La simetría, de acuerdo con los teóricos del libre mercado, se lograría a partir del fortalecimiento de un mercado común que impulsaría la economía regional, lo cual se traduciría en una reducción de la brecha que existía entre el ingreso promedio de nuestro país y nuestros socios.
Lo primero sin duda alguna ocurrió, es decir, el mercado regional se fortaleció y los beneficios económicos obtenidos, a partir de tal circunstancia, son innegables. El problema es que, al menos en el caso de nuestro país, la mayor riqueza producida siguió distribuyéndose de la misma forma que antes.

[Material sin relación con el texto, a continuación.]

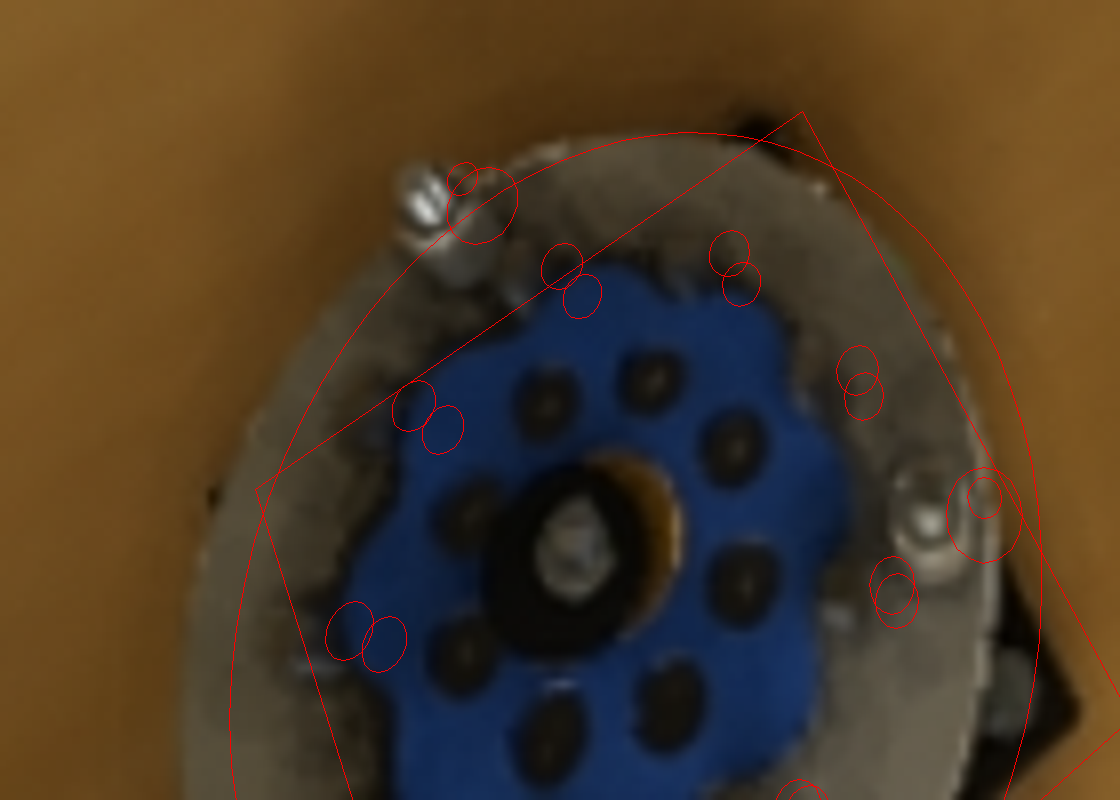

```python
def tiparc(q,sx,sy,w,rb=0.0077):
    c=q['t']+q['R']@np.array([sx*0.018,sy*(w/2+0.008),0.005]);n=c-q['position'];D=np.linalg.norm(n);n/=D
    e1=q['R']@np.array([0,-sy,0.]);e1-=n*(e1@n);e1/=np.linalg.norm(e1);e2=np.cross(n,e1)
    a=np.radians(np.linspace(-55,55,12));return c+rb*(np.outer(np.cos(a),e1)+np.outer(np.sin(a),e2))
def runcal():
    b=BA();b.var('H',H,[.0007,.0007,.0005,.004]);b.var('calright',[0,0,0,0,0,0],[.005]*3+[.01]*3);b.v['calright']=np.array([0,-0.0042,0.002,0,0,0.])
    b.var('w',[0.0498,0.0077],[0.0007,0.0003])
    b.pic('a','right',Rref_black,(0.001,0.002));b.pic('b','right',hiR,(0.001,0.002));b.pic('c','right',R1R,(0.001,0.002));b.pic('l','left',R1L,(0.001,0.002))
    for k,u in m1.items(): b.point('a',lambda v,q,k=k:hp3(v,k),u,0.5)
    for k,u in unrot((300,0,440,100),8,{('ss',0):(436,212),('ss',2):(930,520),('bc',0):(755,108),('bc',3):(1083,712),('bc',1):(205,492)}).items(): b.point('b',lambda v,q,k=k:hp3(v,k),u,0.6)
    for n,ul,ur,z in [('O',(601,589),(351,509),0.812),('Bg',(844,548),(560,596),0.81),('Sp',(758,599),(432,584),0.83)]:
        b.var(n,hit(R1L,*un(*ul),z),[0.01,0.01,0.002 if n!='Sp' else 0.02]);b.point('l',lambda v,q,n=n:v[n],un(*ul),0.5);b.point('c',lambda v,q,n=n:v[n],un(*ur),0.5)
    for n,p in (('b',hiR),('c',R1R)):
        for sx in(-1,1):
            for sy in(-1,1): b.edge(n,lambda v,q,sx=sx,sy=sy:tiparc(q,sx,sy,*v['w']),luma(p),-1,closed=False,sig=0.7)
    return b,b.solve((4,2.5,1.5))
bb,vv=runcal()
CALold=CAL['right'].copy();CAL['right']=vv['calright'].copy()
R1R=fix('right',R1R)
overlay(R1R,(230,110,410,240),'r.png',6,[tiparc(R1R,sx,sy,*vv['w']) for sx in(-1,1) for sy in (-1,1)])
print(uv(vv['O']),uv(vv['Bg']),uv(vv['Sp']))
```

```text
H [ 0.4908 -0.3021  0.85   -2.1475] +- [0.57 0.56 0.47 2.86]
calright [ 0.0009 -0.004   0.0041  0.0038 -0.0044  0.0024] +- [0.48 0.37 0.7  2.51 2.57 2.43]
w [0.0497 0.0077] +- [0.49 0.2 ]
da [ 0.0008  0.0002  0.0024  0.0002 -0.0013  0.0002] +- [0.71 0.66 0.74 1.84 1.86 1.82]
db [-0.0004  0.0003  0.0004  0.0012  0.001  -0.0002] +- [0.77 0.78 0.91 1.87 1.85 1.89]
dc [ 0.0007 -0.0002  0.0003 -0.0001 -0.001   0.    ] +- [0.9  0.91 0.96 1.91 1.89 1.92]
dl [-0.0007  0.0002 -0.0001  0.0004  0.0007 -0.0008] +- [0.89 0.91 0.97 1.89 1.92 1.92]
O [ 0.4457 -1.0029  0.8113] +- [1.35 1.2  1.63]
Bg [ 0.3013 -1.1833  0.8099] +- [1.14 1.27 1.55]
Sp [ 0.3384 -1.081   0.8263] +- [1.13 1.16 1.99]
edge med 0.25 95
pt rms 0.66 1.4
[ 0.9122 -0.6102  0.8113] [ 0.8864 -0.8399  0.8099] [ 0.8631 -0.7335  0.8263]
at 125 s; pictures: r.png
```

Para decirlo con mayor propiedad, la riqueza siguió concentrándose exactamente igual que antes de la firma del Tratado, es decir, los ricos se volvieron más ricos y los pobres, en el mejor de los casos, permanecieron en el mismo lugar.
Por otro lado, la ausencia de una política concreta y permanente de desarrollo de nuevas capacidades y fortalecimiento de nuestras ventajas competitivas se traduce hoy en que nuestra principal “fortaleza”, exactamente la misma con la cual llegamos a la firma del TLCAN hace un cuarto de siglo: la mano de obra barata.
El comentario viene al caso a propósito del reporte que publicamos en esta edición, relativo a la respuesta que a nivel local ha tenido el planteamiento de los Estados Unidos –formulado en el proceso de renegociación del Tratado– para que los salarios de las personas que trabajan en la industria automotriz, en los tres países, sea el mismo: 15 dólares por hora.
La propuesta, de acuerdo con voces locales, resulta inviable porque la mano de obra barata “es la ventaja competitiva que se tiene ahorita”, razón por la cual, si los salarios se ven incrementados las empresas automotrices no tendrían razones para permanecer en nuestro país.
Con independencia de que la afirmación sea cierta –desde el punto de vista estrictamente financiero–, se trata de un diagnóstico que nos escupe a la cara la incapacidad colectiva para pensar en el futuro y construir condiciones para que podamos ofrecer algo más que individuos dispuestos a ganar la décima parte, por exactamente el mismo trabajo que otros hacen en Estados Unidos y Canadá.
El hecho nos confronta con una realidad incontrovertible: hemos desperdiciado 25 años de un acuerdo comercial usándolo sólo para consolidar el modelo de desigualdad que ha caracterizado a nuestra sociedad desde la colonia, que no cambió esencialmente al convertirnos en un país libre y que persiste a pesar de la Revolución.
Más allá de la manera en la cual resolvamos al final el desafío que representa renegociar el TLCAN, el reto lanzado por los Estados Unidos en materia salarial tendría que llevarnos a reflexionar respecto a la forma en la cual concebimos el futuro, y lo que estamos dispuesto a hacer para construir una comunidad capaz de competir con algo más que mano de obra barata.